H = \bigcup_{y \in H} B(y,r),

and so, because H is separable, there is a sequence (yi)iN of points of H such that

H = \bigcup_{i \in \mathbb{N}} B(y_i,r).

Thus,

\mu (H) \leq \sum_{i \in \mathbb{N}} \mu(B(y_i,r)) = 0,

contradicting the assumption that μ(H) > 0. This proves the first step.

Since μ is locally finite, there is an open set U of finite measure. Since μ is assumed to be translation-invariant, we may assume that U contains the 0 element of H. Thus, there is some positive real number r0 such that μ(B(0,r0)) is finite. Thus, in light of the first step, for any positive r < r0 and any point x in H, 0 < μ(B(x,r)) < +∞.

Let (ei)iN be a countable, orthonormal basis for H. Then, by the triangle inequality, for each ei,

B \left(\frac{r_0}{2} e_i, \frac{r_0}{4} \right) \subseteq B(\mathbf{0}, r_0).

Now, Pythagoras' theorem holds in any Hilbert space, and thus

d \left(\frac{r_0}{2} e_i ,\frac{r_0}{2} e_j \right) = \frac{r_0\sqrt{2}}{2}

for all distinct i and j.

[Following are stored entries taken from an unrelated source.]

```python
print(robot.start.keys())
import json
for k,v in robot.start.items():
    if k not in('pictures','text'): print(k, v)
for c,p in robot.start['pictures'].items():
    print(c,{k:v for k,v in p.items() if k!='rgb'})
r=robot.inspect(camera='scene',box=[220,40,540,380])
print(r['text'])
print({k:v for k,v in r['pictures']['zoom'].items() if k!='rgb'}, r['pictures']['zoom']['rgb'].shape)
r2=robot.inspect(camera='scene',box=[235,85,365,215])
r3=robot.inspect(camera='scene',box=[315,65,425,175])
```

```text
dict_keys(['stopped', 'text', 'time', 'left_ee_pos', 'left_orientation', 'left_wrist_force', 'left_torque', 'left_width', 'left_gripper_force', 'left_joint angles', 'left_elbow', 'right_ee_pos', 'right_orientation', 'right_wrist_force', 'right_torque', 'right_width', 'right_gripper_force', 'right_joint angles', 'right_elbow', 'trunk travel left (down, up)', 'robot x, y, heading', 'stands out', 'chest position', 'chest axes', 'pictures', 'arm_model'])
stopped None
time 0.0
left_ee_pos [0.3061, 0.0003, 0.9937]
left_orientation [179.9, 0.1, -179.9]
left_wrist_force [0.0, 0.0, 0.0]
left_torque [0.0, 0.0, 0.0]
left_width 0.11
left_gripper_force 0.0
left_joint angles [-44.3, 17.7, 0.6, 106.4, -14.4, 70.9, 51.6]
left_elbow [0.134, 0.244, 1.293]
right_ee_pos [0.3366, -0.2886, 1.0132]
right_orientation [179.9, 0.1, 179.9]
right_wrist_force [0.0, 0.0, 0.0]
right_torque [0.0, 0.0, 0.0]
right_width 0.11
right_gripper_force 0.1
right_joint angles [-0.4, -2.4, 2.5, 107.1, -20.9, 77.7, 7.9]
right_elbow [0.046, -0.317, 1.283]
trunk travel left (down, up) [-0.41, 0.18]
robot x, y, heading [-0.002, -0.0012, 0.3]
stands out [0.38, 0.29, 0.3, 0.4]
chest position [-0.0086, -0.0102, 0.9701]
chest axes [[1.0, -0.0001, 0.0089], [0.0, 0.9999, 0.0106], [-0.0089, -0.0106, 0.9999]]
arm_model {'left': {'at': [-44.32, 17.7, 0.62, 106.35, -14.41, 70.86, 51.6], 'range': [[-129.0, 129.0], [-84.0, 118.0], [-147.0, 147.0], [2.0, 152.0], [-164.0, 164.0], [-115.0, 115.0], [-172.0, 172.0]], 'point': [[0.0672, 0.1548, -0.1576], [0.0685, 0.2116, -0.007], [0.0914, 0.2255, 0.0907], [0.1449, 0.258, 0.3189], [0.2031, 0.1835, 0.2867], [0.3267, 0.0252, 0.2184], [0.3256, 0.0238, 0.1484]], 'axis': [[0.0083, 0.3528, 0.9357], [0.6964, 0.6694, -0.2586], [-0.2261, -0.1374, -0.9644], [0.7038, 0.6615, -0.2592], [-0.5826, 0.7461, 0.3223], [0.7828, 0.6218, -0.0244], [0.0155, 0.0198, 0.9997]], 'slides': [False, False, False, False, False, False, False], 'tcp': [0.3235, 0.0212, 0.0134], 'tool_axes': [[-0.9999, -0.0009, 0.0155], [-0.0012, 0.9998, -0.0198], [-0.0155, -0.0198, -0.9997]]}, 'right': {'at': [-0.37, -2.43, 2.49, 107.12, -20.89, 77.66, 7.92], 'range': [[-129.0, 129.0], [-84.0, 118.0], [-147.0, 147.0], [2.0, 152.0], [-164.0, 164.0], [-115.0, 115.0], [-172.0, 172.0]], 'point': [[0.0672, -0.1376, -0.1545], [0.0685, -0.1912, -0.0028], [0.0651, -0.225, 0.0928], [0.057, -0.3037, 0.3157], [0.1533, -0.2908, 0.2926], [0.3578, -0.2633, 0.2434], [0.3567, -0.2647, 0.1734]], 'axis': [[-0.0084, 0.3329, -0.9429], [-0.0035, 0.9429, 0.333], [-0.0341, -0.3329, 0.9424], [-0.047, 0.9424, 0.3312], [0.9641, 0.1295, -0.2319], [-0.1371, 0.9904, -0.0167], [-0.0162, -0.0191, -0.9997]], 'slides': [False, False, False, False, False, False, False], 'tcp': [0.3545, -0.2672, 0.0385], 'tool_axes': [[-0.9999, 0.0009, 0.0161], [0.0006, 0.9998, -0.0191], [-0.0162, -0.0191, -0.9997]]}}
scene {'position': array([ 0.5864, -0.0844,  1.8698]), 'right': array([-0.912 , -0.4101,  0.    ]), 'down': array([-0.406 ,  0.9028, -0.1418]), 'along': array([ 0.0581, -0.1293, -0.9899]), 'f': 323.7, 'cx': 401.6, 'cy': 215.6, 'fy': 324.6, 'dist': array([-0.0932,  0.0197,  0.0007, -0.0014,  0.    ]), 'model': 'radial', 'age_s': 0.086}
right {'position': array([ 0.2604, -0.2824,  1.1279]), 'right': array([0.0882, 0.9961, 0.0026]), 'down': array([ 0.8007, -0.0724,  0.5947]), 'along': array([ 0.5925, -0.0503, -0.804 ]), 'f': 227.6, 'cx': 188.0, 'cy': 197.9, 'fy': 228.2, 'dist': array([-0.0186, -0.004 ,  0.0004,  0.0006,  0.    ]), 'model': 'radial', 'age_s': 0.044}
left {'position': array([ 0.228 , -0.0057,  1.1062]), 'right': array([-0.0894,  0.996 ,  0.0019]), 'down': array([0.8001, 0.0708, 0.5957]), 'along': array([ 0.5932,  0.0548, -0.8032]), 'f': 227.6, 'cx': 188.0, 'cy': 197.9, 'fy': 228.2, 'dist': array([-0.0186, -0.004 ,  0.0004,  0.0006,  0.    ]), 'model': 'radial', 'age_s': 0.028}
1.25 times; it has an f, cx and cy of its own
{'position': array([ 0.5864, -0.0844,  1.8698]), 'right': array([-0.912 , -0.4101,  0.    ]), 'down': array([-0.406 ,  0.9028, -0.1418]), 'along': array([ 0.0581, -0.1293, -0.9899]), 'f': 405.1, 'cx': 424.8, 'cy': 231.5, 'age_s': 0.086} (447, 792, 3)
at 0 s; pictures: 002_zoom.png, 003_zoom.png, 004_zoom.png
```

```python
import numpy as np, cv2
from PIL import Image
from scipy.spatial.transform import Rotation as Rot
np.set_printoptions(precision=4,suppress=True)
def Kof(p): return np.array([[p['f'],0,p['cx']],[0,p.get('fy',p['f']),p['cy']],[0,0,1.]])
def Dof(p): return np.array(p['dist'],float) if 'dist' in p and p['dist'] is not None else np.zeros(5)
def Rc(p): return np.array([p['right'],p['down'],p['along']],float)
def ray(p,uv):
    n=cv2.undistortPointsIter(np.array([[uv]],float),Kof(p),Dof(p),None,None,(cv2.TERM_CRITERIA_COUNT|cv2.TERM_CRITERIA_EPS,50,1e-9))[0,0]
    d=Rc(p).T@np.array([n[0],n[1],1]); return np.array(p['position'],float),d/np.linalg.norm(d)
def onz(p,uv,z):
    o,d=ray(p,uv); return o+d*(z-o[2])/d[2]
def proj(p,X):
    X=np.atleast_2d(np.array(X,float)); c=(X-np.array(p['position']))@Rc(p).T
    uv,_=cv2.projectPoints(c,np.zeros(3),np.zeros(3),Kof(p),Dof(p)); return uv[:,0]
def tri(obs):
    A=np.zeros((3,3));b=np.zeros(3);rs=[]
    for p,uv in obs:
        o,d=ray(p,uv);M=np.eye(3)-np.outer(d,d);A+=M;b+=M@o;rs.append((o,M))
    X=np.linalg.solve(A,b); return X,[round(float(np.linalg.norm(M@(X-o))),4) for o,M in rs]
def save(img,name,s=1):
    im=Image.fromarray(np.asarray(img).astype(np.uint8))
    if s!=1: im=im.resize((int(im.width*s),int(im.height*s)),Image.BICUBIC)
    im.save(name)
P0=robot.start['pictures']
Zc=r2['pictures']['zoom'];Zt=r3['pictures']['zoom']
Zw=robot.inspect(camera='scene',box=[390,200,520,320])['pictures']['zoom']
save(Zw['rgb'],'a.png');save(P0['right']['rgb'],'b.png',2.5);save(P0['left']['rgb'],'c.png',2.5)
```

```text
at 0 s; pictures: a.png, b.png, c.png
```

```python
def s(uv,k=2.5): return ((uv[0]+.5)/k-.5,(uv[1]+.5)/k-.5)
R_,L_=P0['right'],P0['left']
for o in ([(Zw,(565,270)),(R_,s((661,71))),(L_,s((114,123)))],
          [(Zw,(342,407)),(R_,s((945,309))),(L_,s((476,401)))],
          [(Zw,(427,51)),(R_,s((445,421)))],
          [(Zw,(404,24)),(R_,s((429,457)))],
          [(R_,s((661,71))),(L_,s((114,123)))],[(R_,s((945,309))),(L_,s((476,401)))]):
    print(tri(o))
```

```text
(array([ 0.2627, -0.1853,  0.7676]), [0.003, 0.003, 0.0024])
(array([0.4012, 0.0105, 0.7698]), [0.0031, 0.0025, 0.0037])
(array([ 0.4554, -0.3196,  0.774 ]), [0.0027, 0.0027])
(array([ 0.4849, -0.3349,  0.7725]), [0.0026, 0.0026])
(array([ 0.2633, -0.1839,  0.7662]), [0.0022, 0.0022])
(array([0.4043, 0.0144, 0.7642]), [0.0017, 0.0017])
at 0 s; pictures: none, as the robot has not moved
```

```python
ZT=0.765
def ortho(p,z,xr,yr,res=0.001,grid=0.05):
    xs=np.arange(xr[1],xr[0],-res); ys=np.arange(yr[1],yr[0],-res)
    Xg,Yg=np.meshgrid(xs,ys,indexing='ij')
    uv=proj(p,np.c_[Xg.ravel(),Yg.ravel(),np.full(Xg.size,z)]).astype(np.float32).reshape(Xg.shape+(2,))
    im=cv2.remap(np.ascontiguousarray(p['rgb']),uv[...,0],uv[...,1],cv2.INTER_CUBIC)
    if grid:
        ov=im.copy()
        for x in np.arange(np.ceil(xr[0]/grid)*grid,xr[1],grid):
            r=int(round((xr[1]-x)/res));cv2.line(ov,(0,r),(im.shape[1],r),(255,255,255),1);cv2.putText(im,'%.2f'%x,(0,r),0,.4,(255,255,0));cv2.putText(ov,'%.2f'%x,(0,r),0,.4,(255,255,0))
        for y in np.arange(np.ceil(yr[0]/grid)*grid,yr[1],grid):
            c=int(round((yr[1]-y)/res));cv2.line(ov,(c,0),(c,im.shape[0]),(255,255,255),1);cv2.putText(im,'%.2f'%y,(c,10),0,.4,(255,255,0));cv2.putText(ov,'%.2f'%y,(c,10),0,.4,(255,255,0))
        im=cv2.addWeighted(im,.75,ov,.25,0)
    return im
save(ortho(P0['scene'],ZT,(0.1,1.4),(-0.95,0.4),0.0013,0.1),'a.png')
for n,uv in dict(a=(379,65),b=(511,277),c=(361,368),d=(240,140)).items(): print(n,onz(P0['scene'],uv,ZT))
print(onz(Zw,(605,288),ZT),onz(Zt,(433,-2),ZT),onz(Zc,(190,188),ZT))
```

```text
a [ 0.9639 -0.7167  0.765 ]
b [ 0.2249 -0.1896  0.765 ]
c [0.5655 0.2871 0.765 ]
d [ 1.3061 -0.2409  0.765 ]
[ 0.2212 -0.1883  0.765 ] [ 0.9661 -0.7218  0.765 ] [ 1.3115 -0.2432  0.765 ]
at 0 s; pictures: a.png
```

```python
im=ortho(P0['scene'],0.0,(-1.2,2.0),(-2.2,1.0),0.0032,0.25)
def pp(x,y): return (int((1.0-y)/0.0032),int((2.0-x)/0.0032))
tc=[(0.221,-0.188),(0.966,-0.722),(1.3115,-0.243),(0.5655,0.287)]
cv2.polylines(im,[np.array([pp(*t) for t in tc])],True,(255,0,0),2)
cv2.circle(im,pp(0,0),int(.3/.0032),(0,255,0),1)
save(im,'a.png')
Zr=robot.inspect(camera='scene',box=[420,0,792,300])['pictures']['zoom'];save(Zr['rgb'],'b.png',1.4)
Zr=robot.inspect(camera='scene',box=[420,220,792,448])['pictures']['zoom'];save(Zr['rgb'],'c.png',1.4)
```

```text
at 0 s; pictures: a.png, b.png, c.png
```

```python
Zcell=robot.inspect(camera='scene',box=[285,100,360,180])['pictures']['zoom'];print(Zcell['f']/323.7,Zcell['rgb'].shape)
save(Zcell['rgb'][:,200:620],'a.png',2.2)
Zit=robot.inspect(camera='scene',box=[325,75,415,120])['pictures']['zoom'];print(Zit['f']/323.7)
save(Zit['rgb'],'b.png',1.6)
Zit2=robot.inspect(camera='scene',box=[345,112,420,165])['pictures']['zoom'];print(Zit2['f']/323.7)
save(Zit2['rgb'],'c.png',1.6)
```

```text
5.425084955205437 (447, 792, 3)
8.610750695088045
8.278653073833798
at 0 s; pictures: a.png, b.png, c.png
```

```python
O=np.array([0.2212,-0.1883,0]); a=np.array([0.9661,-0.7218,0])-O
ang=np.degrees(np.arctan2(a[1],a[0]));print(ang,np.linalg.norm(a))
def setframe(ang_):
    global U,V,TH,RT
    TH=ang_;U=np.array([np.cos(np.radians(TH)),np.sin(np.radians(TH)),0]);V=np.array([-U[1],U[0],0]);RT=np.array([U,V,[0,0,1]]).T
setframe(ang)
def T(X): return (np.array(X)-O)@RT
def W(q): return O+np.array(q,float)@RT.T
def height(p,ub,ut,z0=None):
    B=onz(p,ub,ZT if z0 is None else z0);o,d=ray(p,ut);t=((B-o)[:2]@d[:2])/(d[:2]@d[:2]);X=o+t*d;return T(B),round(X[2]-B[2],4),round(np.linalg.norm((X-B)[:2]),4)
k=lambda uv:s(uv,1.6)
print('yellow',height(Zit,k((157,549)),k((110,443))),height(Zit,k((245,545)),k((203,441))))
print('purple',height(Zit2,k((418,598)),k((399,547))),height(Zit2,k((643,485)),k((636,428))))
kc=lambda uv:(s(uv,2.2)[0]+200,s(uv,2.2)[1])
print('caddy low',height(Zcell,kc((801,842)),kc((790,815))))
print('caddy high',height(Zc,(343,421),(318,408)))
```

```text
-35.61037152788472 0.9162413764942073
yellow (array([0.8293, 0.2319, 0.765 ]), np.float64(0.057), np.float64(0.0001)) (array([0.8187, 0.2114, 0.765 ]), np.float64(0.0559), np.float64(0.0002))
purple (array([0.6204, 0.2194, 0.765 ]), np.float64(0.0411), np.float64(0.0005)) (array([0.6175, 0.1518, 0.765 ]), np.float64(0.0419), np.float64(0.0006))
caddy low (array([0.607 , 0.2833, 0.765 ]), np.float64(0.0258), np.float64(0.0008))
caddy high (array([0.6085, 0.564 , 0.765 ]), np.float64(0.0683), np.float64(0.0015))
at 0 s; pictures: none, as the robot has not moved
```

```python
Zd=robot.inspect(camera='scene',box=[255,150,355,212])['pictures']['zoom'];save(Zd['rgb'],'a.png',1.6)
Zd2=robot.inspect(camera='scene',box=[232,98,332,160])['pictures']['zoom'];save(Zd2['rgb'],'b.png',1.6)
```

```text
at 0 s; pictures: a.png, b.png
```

Because

\frac{r_0\sqrt{2}}{2} > 2 \frac{r_0}{4},

the balls B(r0ei/2, r0/4) and B(r0ej/2, r0/4) must be disjoint for all distinct i and j. Thus

\mu (B(\mathbf{0}, r_0)) \geq \sum_{i \in \mathbb{N}} \mu \left( B \left( \frac{r_0}{2}e_i, \frac{r_0}{4} \right) \right).

Because μ(B(r0ei/2, r0/4)) has the same nonzero value independent of i, the right-hand side of this inequality is +∞, and so μ(B(0, r0)) is infinite, contradicting the choice of r0.